Том уставился на стену и подумал, когда же семья, жившая здесь раньше, заделала трещины известковым раствором и разровняла их краской. Он гадал, насколько глубоко гниют эти балки, или они защищают и блокируют бомбы, как эгоистичные волшебники делали со всем остальным.
-…Очень удобно, что в момент твоего появления у тебя была с собой волшебная палочка, — продолжил Дамблдор, не заботясь о том, что Том ничего не ответил. — Это действительно утомительная задача-найти альтернативную палочку.
Том гадал, где же был Дамблдор, оставался ли он в замке, когда Тома запирали в бомбоубежище насмешливые дети.
Демон! Чудовище!
— Мы, конечно, сможем
разобраться с тобой после того, как проведем соответствующие медицинские анализы и, если потребуется, проведем другое лечение. Не годится, чтобы ты ходил с травмами.
Дьявольское отродье! Умри в огне, дьявольское отродье!
Губы Тома онемели, когда он тихо прошептал себе под нос: «Ipse venena bibas. Ipse venena bibas.»*
Ipse venene bibas*! Выпей яд сам! Изыди из этого ребенка, Сатана!
* Чашу яда сам да вкусит (лат.)
Том медленно и глубоко вдохнул, его грудь расширялась, когда он выдыхал и думал.
— Вы утверждаете, что приютите меня, хотя человек без опознавательных знаков никогда не достигнет многого в этом мире.
Дамблдор не выглядел обеспокоенным этим заявлением.
— Это правда. Это счастье, что наши друзья могут заверить твою личность. Студент по обмену, ребенок, ищущий убежища из менее счастливых стран.
Том не отвел взгляда от стены.
— Это ложь. Подделка личности. Я не существую, я-никто.
Ipse venena bibas!
Пальцы Дамблдора шевельнулись на чашке, которую он держал в руке.
— Может быть, это и правда. Возможно, используй этот шанс как возможность достичь того, чего ты никогда не мог. Используй это как искупление. В твоей религии, если я правильно помню, это можно назвать искуплением.

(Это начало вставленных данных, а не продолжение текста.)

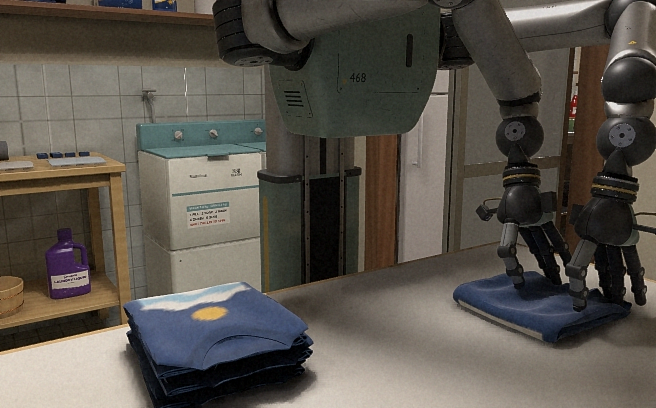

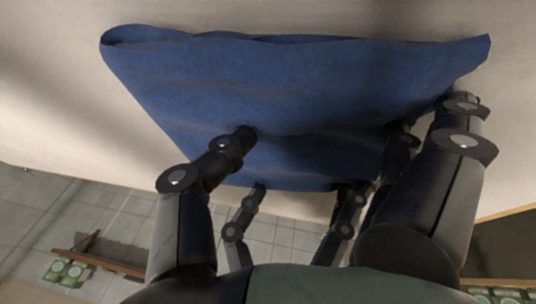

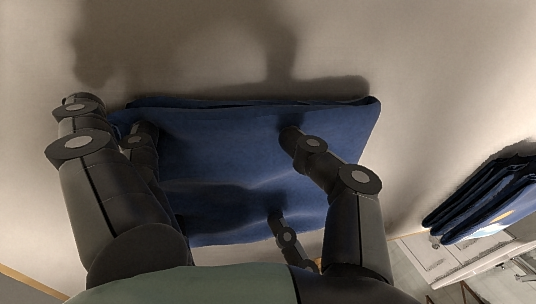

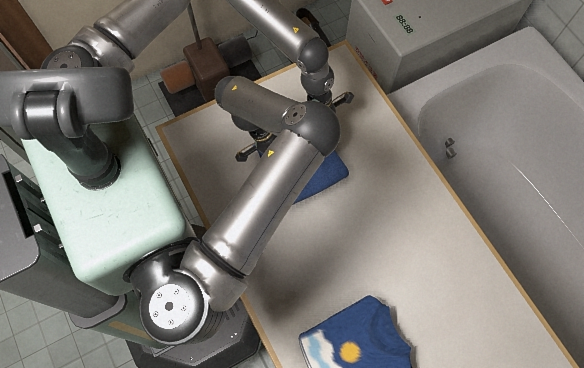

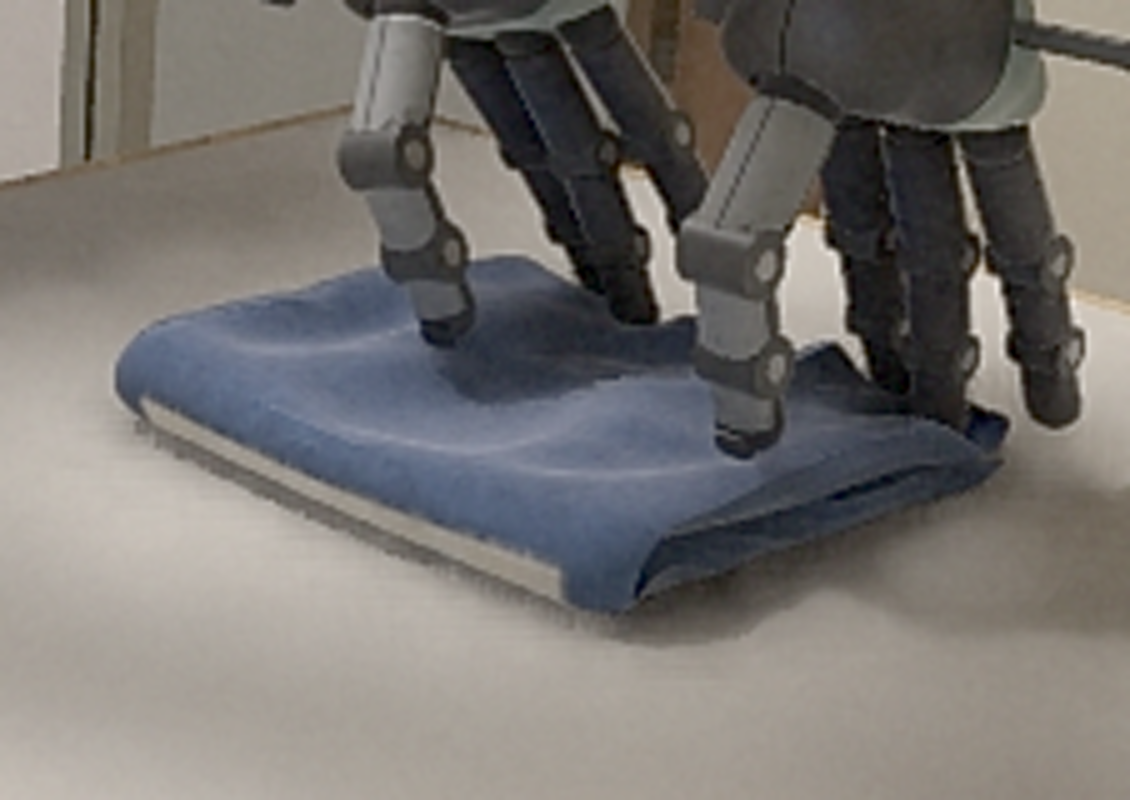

Том улыбнулся на эту мысль. На старика, пытающегося использовать слова и пения, вырезанные в его черепе от отчаяния и страха.
То, как свечи жгли его, как от воска по коже бегали мурашки, а от розмарина и боярышника зудела спина.
Стал бы этот человек использовать религию против него, если бы знал, на что идут люди перед лицом страха? Как люди находили дьявола в теле тех, кто постоянно бросал им вызов.
«Искупление.» Том попробовал это слово на вкус. На вкус оно напоминало желудочную кислоту, обжигающую десны и смешивающуюся с кровью.
— Нет никого более доброго и милосердного, чем Господь. Но даже он не прощает нераскаявшихся.
Том выпьет яд Дамблдора, потому что не знает, что еще можно сделать. Дюжина плетей, крест, зажатый в дрожащих пальцах, когда бомбы сотрясали землю подобно реву какого-то демонического существа.
Прошу, Господи дай мне жить.
— Я буду играть по вашим правилам, — сказал Том, медленно отводя взгляд от стены. — Не поймите меня превратно. Я не верю ни в Бога, ни в это мелочное поклонение.